Sunday, February 19, 2012

February 19: Beauty and the Beast/La belle et la bête (1946 -- Jean Cocteau)

★★★★

Cocteau’s 1946 classic has a stagy quality at times that can be off-putting to today’s realist audience, but there’s so much else that’s worthwhile.  I don’t know another film that that creates such a lush, original, atmosphere of magic – of fairy tale – while getting at serious yet barely ineffable wisdom.  Like the prelude says, we children have to believe what Cocteau tells us and we have to have complete faith in him.  Our reward is delight and an experience of beauty.
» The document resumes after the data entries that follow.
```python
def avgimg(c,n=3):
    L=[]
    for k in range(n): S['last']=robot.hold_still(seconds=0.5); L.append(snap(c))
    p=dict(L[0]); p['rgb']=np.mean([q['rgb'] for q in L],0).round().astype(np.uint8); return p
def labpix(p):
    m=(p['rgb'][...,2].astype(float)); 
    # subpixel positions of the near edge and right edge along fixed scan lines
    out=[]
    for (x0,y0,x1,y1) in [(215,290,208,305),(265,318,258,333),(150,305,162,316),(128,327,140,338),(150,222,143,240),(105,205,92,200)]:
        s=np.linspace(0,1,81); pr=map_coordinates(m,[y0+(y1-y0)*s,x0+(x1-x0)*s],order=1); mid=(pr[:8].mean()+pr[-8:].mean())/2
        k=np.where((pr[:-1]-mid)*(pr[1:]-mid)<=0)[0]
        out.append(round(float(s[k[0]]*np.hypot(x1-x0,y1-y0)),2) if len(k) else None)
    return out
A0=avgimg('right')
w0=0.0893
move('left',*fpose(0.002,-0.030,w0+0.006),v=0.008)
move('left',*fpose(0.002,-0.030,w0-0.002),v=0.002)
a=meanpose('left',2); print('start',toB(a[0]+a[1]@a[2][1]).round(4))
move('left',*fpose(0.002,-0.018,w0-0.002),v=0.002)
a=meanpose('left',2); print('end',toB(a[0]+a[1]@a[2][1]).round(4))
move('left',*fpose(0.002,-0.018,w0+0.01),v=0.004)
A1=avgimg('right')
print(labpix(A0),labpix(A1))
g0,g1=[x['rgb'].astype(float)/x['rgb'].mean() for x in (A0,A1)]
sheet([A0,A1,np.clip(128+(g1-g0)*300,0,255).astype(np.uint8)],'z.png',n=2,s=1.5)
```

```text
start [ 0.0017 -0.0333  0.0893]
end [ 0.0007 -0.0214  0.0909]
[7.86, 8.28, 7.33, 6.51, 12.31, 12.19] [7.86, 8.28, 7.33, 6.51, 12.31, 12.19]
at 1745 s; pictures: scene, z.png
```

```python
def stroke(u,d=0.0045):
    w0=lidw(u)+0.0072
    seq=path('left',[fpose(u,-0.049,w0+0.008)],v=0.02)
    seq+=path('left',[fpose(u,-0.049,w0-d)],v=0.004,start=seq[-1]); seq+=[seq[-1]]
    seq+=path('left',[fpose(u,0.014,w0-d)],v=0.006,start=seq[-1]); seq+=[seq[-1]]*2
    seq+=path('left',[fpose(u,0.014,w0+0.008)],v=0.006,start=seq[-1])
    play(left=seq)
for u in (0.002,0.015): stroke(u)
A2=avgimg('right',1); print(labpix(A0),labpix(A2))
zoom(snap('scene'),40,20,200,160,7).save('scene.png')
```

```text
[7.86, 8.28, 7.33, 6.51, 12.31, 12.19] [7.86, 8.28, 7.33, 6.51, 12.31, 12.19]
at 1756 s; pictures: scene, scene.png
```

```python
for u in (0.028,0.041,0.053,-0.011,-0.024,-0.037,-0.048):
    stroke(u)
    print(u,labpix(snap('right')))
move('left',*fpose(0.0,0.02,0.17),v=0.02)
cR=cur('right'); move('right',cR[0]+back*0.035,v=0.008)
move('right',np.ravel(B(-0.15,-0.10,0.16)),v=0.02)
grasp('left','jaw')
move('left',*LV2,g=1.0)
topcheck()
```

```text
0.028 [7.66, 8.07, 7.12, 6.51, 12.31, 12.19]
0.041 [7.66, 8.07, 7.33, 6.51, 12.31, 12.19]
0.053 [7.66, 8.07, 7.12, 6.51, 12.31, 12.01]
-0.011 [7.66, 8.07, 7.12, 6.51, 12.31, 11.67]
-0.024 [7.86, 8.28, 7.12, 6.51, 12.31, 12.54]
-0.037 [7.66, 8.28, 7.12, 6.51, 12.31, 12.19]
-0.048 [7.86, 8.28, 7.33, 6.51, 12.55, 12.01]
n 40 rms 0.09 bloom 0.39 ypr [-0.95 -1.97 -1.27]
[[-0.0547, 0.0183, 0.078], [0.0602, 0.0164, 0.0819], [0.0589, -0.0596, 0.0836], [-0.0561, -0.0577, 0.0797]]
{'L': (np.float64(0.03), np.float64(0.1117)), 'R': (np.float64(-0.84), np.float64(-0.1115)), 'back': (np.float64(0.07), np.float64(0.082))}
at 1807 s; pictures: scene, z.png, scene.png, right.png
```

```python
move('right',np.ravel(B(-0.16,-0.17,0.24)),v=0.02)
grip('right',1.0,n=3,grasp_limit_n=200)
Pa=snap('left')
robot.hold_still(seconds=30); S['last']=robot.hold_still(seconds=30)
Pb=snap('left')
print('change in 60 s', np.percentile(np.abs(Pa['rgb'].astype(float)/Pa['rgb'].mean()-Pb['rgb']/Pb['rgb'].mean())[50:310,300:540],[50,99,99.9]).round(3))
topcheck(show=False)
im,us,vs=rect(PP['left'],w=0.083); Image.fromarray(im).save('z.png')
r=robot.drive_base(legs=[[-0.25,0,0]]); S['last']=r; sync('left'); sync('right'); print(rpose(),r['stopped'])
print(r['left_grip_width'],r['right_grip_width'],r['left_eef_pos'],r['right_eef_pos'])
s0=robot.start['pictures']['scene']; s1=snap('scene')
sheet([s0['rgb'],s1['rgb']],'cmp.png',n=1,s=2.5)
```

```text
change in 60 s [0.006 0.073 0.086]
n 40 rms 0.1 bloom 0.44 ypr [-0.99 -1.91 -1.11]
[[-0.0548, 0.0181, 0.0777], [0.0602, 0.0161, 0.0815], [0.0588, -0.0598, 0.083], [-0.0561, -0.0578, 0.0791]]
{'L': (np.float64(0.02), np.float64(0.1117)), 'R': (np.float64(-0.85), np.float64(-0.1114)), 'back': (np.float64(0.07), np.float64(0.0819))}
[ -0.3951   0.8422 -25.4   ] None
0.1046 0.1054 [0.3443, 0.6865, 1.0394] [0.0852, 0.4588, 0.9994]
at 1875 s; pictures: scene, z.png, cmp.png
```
Much of the magic of Beauty and the Beast comes from the visuals.  The arm sconces that move and even point directions are certainly suis generis – original and vaguely disturbing as, on some level, it’s disquieting to think of amputated arms that move and even have will and purpose.  Likewise, the faces on the caryatids with eyes that follow the action suggest a haunted, profoundly disturbing rupture of reality.  The hand that serves wine, the mirror that shows truth, the glide down the hall that doesn’t require Belle to move her legs, the statue of Diana coming fatally to life – all these elements exist at the fine juncture of fairy tale and surrealism, an art movement that Cocteau was involved in.  Added to all this originality are lavish costumes,   extravagant furnishings, hedges that open and close, unique garden statuary and volumes of smoke.  There are few times in Beauty and the Beast that the eye isn’t ravished.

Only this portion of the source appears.